With a strangled sound, Therese kept going, especially as a fresh rumble vibrated up through the floor and made her terrified the whole building was collapsing. Faster, she tried to go faster. But it was not fast enough. As the smoke continued to get lower and lower, she lost visibility, only her elbow on the wall leading her at all, and soon her lungs started to burn so badly, she was coughing more than she was inhaling.
More rumbling. Someone screaming. Another body she had to crawl over.
All she knew was that she had to keep going or she was going to die.
* * *
Back at shAdoWs, Trez sat up on his sofa and looked to the observation wall behind his desk with a frown. Something was tapping on the glass, the knocking sound repetitive, insistent. Annoying as fuck in the quiet.
Getting up, he walked over and turned on the lights down below from the control panel by his office phone. One by one, the banks of fluorescent lights made noontime out of the club’s darkness, the black dance floor with all its scuffs and stains illuminated with the kind of clarity that did its wear and tear no good whatsoever.

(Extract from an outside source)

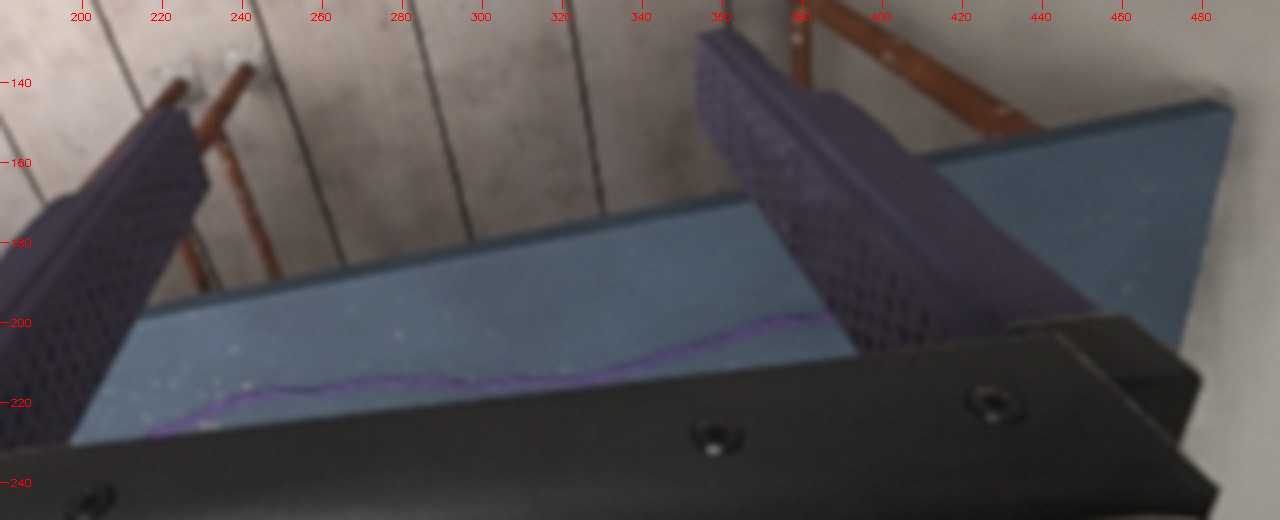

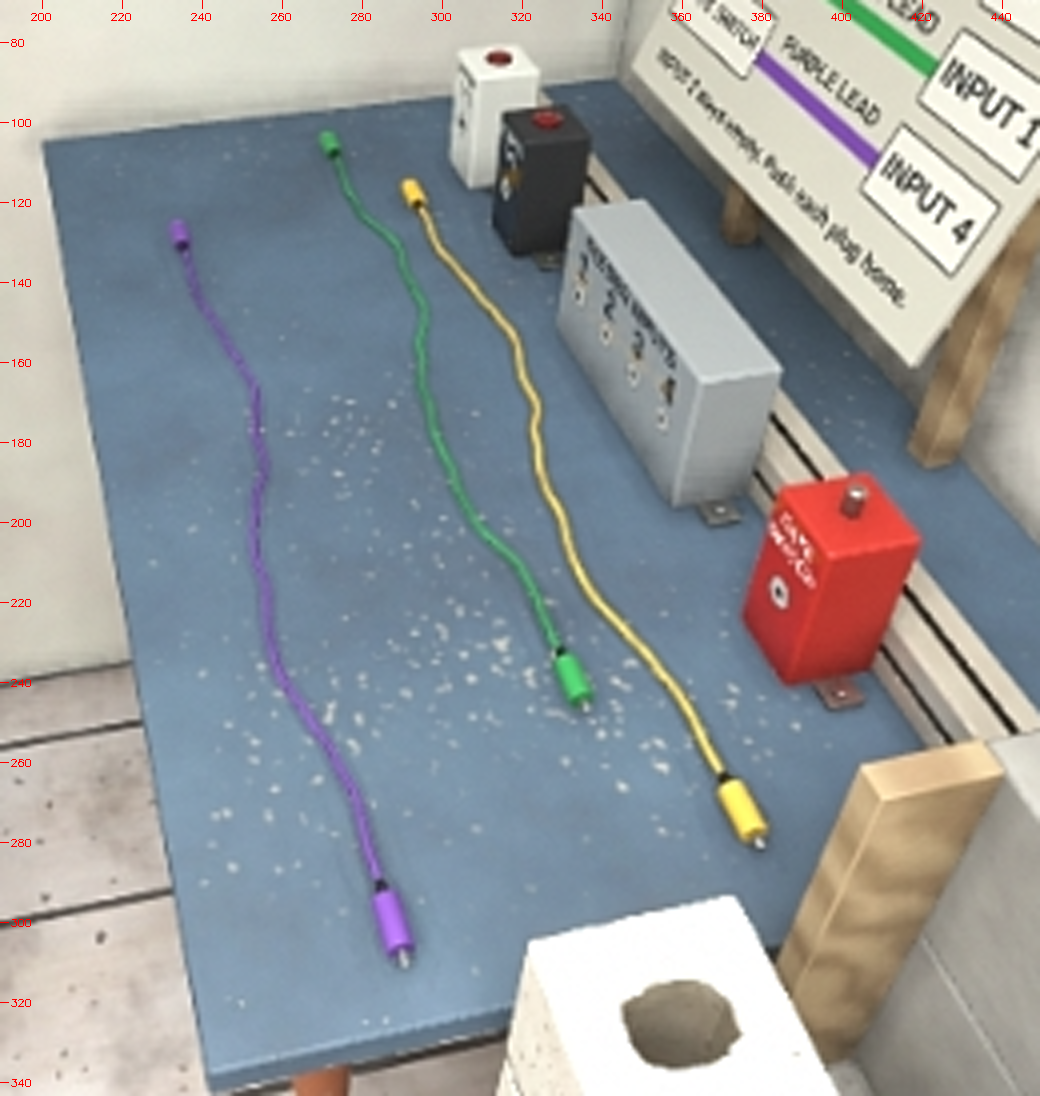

No one was down below. Nobody hovering in front of the glass.
And it was too soon for the housekeeping staff to come in. Besides, humans couldn’t levitate without wires.
What the hell had he been hearing?
Under his skin, something was itching at him, and he ran his blunt nails up and down the backs of his arms. An unbearable sense of restless adrenaline flooded his veins, and without a lot of options, he walked back over to his bathroom. Inside the black marble jewel box of a loo, he ran the water and kept it cold, splashing his face. As he straightened and turned to the black hand towel, he looked through the water dripping into his eyes at the blinds that covered the tall, narrow window. Wiping his face with one hand, he used the other to twist the rod.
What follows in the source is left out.